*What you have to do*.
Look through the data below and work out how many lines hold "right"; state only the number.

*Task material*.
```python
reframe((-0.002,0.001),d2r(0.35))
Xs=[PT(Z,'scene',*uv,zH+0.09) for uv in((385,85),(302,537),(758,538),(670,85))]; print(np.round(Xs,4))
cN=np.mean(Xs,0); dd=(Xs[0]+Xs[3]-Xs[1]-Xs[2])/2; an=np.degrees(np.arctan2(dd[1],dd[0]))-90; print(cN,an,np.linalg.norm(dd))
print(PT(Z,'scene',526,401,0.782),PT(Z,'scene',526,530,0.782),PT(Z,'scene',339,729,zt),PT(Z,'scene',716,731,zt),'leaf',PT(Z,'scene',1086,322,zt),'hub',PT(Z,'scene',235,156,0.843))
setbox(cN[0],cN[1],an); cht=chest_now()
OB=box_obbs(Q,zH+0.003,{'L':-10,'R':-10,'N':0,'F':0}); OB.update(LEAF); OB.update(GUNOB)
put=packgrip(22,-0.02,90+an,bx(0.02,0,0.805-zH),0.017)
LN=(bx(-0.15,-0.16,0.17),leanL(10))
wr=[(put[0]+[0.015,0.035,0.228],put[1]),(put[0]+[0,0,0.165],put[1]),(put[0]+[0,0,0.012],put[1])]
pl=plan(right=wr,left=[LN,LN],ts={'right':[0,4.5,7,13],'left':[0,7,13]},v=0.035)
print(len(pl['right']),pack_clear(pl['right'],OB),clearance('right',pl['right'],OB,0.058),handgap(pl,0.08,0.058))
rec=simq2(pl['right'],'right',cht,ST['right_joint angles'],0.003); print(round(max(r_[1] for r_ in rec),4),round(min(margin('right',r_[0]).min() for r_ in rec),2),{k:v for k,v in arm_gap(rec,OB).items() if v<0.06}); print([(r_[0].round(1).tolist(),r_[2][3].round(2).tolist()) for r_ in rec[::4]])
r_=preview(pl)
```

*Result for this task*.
3